More than any other sport, football is a game of widely held “truths” on how to successfully play the game: “defense wins championships,” “teams have to run the ball to have success,” “you have to come away with points on this drive,” and so on.  Oftentimes, these widely held truths are actually myths – either the game has changed over time or they were never true to begin with.

Likewise, there are several commonly held beliefs about winning situations for NFL gambling.  These angles are taken to be “true” in many occasions without anyone bothering to look at data to justify them.

This article sets out to change all that – to provide the data on these instances using the records of every NFL game from the past 29 years as captured the game data at and unlocked by the Sports Data Query Language (SDQL).

Looking at the true results in these situations, we can determine if these “truth” should be confirmed or if they are myths that can once and for all be busted.

Trends are verified using Sports Data Query Language (SDQL)

Gambling “Truth” 1:    Double-digit favorites can’t be trusted

Mythbuster Result:  Busted

There is a belief that 10 or more points is just too many to ever lay with an NFL team.  Unlike in college, this theory goes, NFL teams are too similar in quality to ever want to give that many points to a team.

Examining the data we have shows that this notion is completely false.  Since the beginning of the database in 1989, teams are 434-441-17 ATS as double-digit favorites.  That 49.6% is not meaningfully different than 50%, and is certainly no reason to jump on a double digit dog, or to shy away from a big favorite should other factors suggest they are a play on. 

One major potential counter argument to this is that due to increased NFL party that recent results should be given an higher priority in this situation. We looked at double-digit favorites in games since 2010.  The results actually run completely count this argument – double digit favorites are 115-92-3 ATS since 2010 and that 55.6% would have made for a profitable play on over that time. 

To thoroughly exhaust the possibilities of large favorites, we also queried the result using a couple of alternate big lines.  Favorites of 13 points or more have an ATS record of 169-181-6 ATS, for a 48.6% cover percentage.  Favorites of more than 14 points are 63-68-2 ATS for a 48.1% cover percentage.  At any reasonable line, there is no reason to be scared off by the favorite and this gambling myth is BUSTED.

Gambling “Truth” 2:   Teams fall victim to trap games between rivalry games.

Mythbuster Result:  Busted

Trap games are something that gamblers love to cite and to try to take advantage of.  The idea is that a team is “trapped” between two important games with a game deemed less critical or not deserving their full attention. 

One issue is that what exactly makes up these trap games is ill-defined.  There are several possibilities as to what can be considered a trap game and we are going to look at two of them with the next two truths. 

The most commonly cited trap game is when a team has a game sandwiched between rivalry games.  In the set up of four teams per division, pretty much every divisional game is considered a rivalry matchup. So we want to isolate when a team is playing a non-divisional game immediate before and after a divisional matchup. 

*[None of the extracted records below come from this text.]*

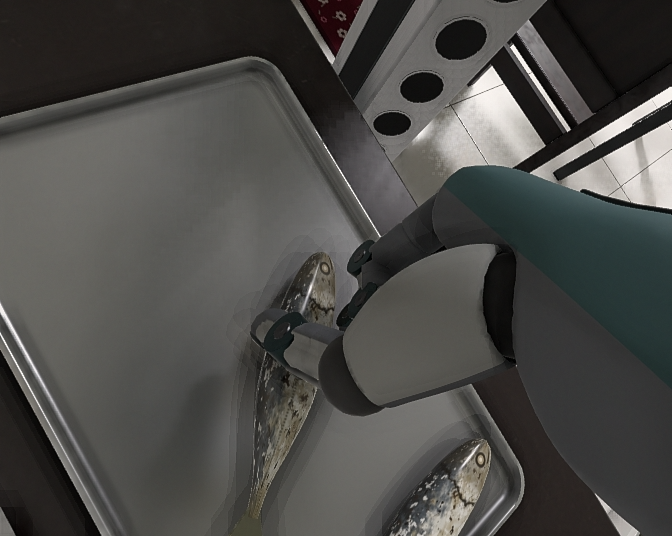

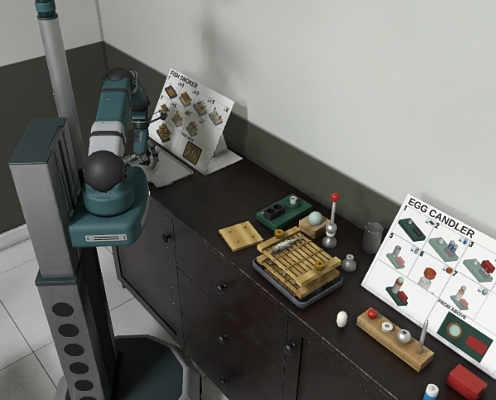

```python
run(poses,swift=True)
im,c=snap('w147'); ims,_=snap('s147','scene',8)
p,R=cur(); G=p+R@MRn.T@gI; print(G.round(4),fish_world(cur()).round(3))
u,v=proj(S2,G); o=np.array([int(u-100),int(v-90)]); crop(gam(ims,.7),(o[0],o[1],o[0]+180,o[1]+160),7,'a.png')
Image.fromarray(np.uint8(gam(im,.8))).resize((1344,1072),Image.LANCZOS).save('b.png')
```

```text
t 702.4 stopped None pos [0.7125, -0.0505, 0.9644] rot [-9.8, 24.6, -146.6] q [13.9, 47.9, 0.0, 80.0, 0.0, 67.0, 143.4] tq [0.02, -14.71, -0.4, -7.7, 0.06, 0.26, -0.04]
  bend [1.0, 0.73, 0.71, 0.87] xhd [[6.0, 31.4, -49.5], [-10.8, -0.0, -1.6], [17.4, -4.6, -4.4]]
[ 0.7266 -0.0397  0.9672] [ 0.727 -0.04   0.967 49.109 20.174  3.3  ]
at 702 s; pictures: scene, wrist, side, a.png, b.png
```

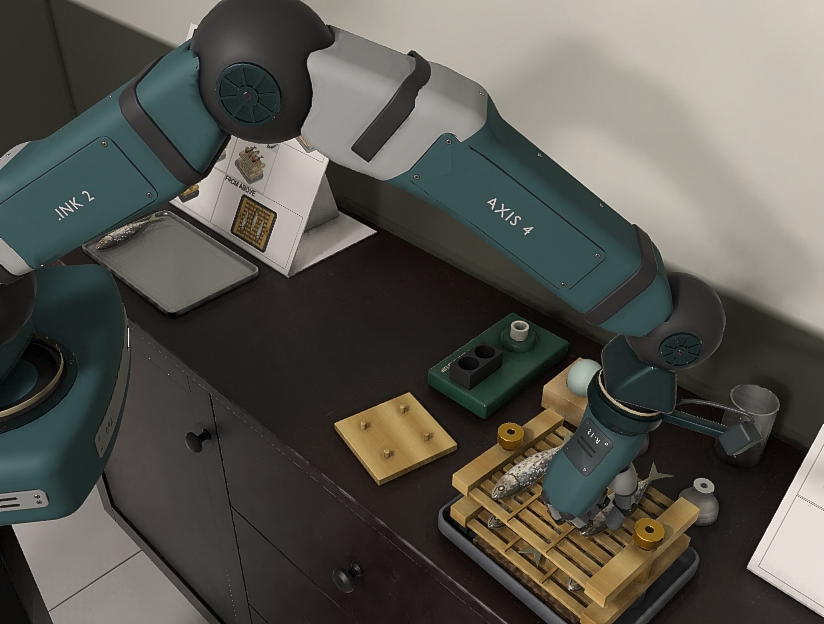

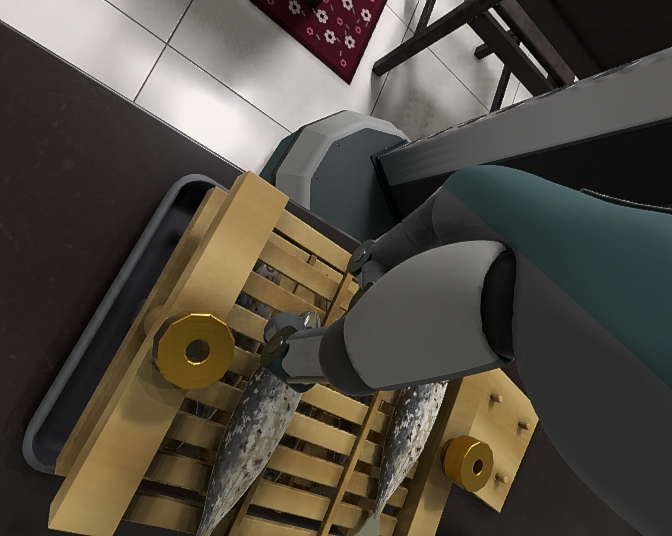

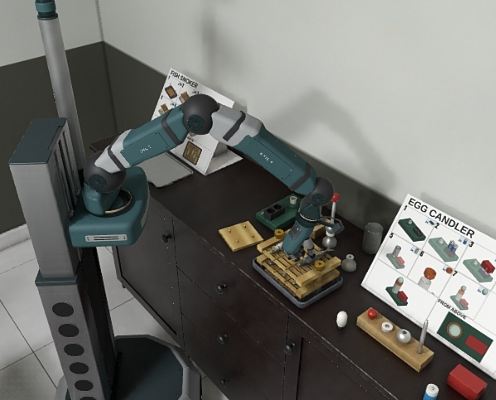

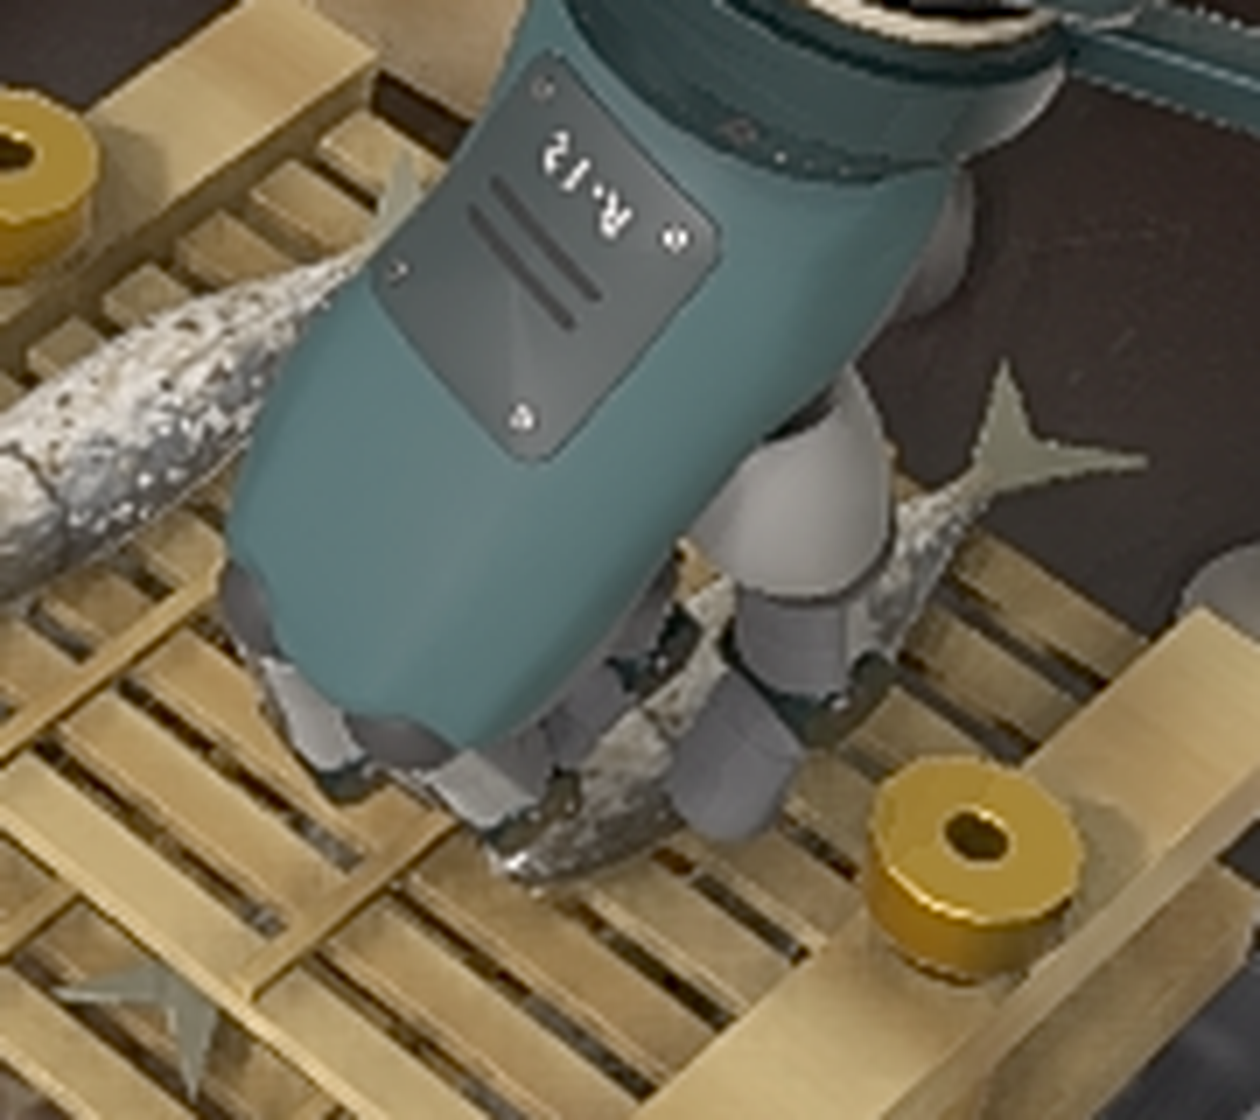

This is not a particularly rare situation so we have over 1,300 instances in the database.  The results are not what gamblers following this strategy would hope for.  In database history, teams are 643-655-35 ATS, covering 49.5% of the time.  The results have not budged one bit in recent season, as teams are 203-207-6 ATS in this situation since 2008. 

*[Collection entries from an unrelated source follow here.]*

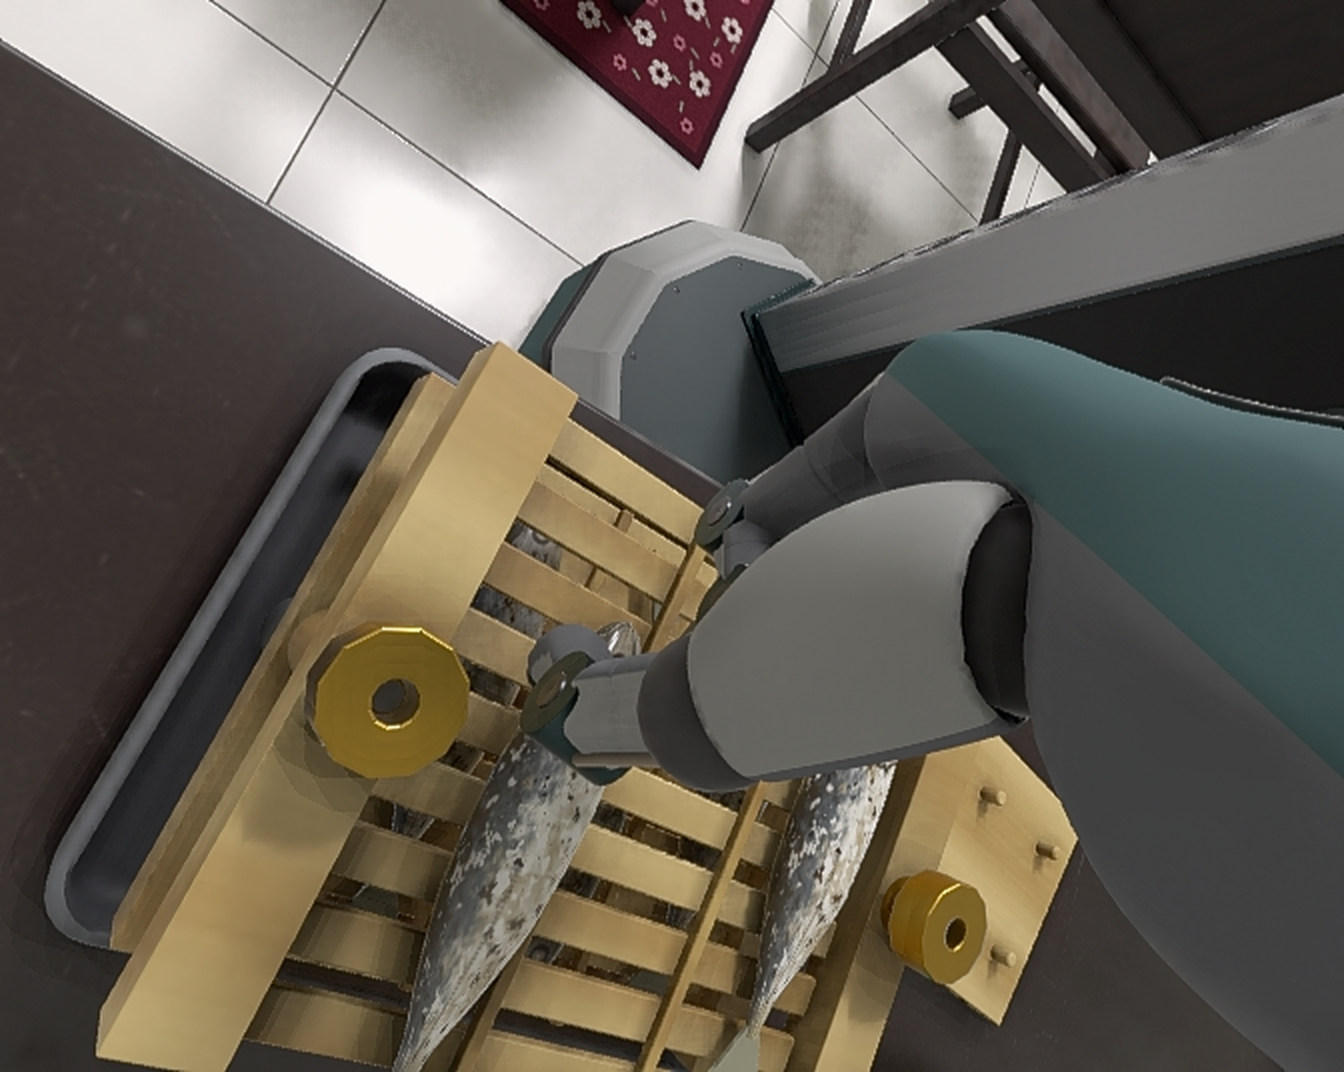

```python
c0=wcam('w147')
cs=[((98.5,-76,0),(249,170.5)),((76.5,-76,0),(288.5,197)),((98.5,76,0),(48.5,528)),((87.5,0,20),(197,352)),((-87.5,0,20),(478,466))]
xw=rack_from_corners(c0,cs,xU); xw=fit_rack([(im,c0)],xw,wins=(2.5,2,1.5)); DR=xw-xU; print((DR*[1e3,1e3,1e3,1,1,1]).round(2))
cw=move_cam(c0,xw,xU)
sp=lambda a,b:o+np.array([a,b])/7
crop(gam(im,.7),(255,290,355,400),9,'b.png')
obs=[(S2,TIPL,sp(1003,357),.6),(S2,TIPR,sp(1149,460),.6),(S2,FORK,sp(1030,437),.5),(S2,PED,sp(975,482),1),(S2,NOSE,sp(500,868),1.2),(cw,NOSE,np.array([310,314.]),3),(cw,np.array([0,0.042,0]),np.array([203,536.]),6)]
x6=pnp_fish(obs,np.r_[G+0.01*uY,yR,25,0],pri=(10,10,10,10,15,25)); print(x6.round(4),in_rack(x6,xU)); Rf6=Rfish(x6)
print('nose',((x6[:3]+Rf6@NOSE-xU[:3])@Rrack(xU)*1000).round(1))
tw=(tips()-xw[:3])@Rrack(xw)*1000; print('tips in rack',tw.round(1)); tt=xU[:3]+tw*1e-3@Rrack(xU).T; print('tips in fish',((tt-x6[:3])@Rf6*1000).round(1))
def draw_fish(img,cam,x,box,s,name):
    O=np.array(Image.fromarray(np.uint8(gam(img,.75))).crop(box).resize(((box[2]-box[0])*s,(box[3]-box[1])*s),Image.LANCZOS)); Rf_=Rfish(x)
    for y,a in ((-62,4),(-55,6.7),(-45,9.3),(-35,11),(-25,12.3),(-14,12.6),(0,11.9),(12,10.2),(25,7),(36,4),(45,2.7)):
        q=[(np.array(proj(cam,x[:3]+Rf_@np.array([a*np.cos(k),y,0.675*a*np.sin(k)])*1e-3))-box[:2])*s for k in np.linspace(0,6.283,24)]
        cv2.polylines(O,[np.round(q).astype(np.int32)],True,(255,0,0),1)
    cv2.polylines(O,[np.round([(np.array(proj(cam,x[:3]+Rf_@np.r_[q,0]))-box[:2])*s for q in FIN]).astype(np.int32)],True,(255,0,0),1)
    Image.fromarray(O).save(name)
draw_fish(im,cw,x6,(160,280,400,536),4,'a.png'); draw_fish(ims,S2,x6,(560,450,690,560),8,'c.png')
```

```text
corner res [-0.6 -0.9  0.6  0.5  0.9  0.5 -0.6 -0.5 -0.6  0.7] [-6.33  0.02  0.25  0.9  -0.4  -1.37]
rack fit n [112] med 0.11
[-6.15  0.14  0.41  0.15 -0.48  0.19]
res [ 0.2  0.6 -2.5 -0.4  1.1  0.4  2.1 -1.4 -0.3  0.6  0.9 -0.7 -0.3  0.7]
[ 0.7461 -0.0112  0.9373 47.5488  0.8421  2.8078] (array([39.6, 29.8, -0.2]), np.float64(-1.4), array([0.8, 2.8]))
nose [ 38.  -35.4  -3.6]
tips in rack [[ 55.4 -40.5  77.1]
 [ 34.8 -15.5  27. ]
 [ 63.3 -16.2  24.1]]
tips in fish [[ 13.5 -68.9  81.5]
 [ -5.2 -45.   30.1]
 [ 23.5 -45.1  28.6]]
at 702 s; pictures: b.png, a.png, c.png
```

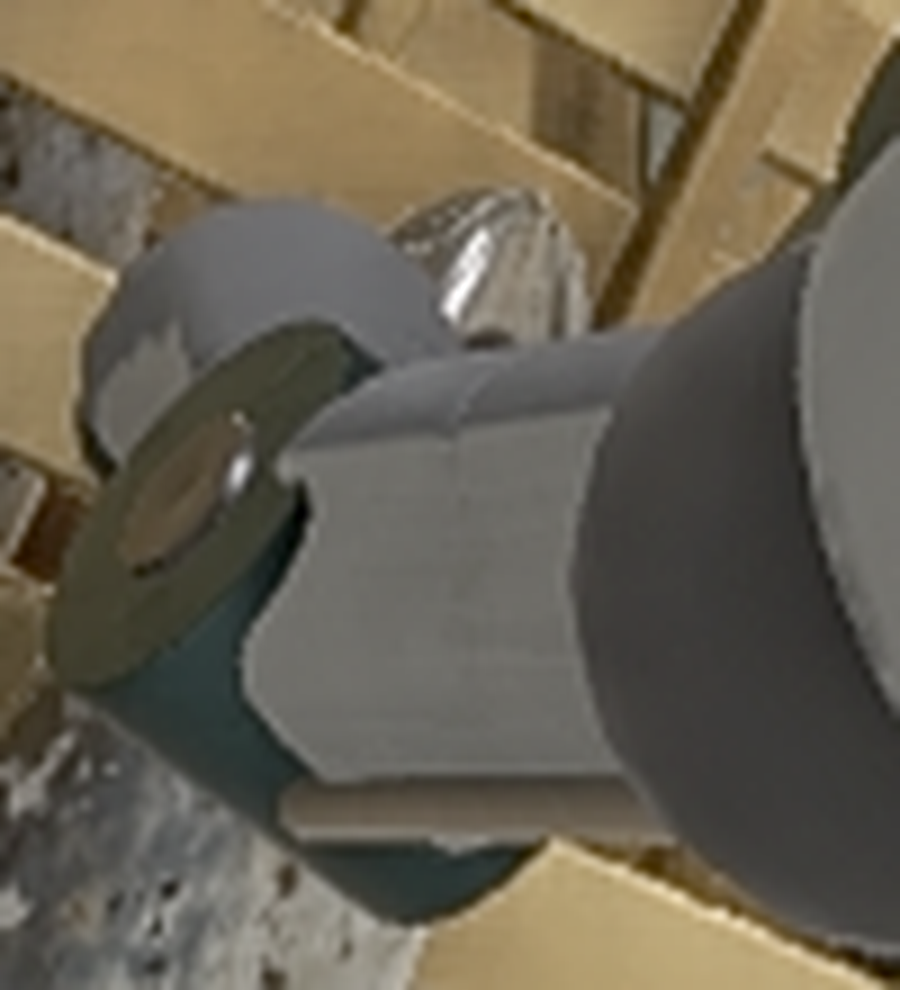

A slightly different version of this would be to isolate teams playing a non-conference game between divisional games.  Teams are 277-288-15 ATS in this spot, covering in 49.0% of games.

Any benefit to be gleaned from this “trap” situation is so marginal that it is not actionable in any way.  This is another myth BUSTED.

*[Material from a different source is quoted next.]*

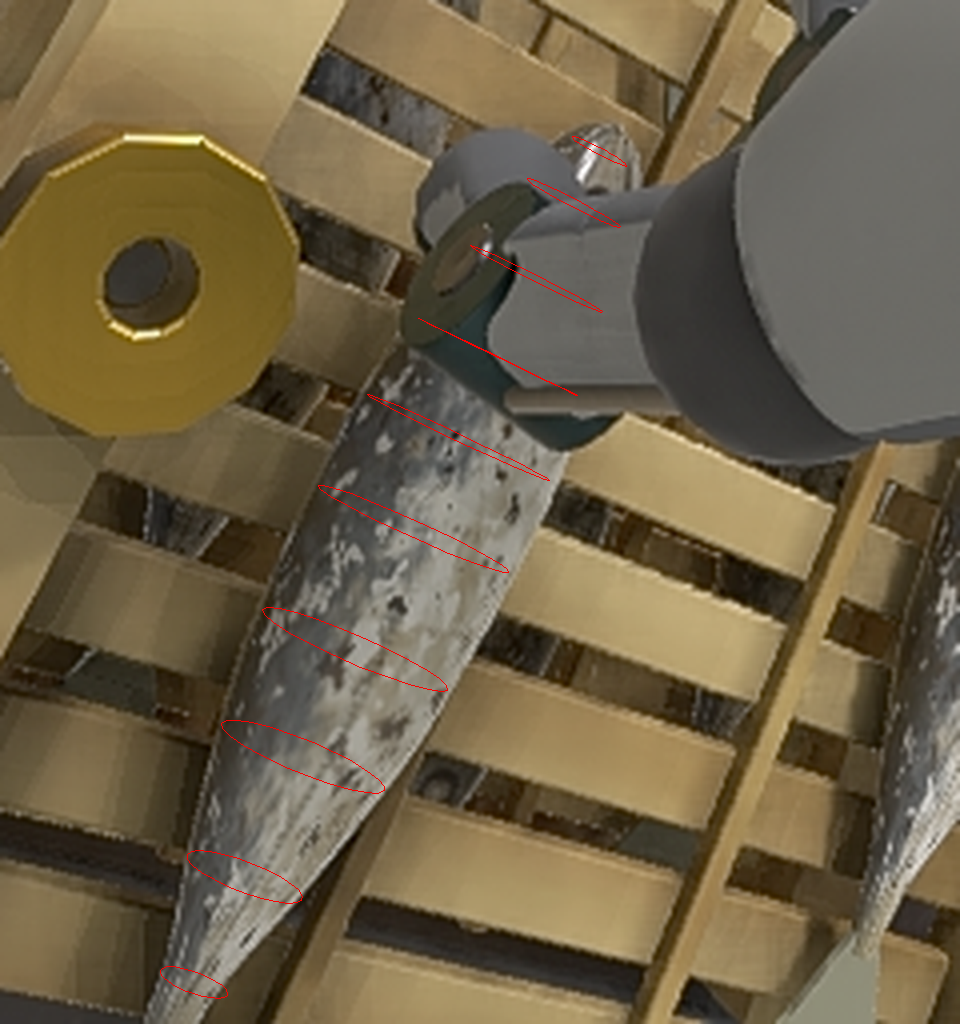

Gambling “Truth” 3:  Teams fall victim to trap games as big favorites.

Mythbuster Result:  Confirmed

This is another one of the many definitions of a trap game.  This “truth” looks at a team that could get caught being not all in on a game where they are heavy favorites.  The trap part of the equation comes because they are playing in games with much tighter lines the week before and the week after. 

There is not a defined line for big favorites or tight lines but for the sake of this, we are considering “big” favorites to mean more than a TD and the tighter lines to be games where the team was not favored by more than four points. 

The result in this case is quite exciting, and shows a spot where the narrative is actually spot on.  Teams have failed to live up to expectations in these games, going a mere 248-318-7 ATS.  That is a cover rate of just 43.8%, or a play against rate of 56.2%, with 573 results over the database history.  That is an actionable situation.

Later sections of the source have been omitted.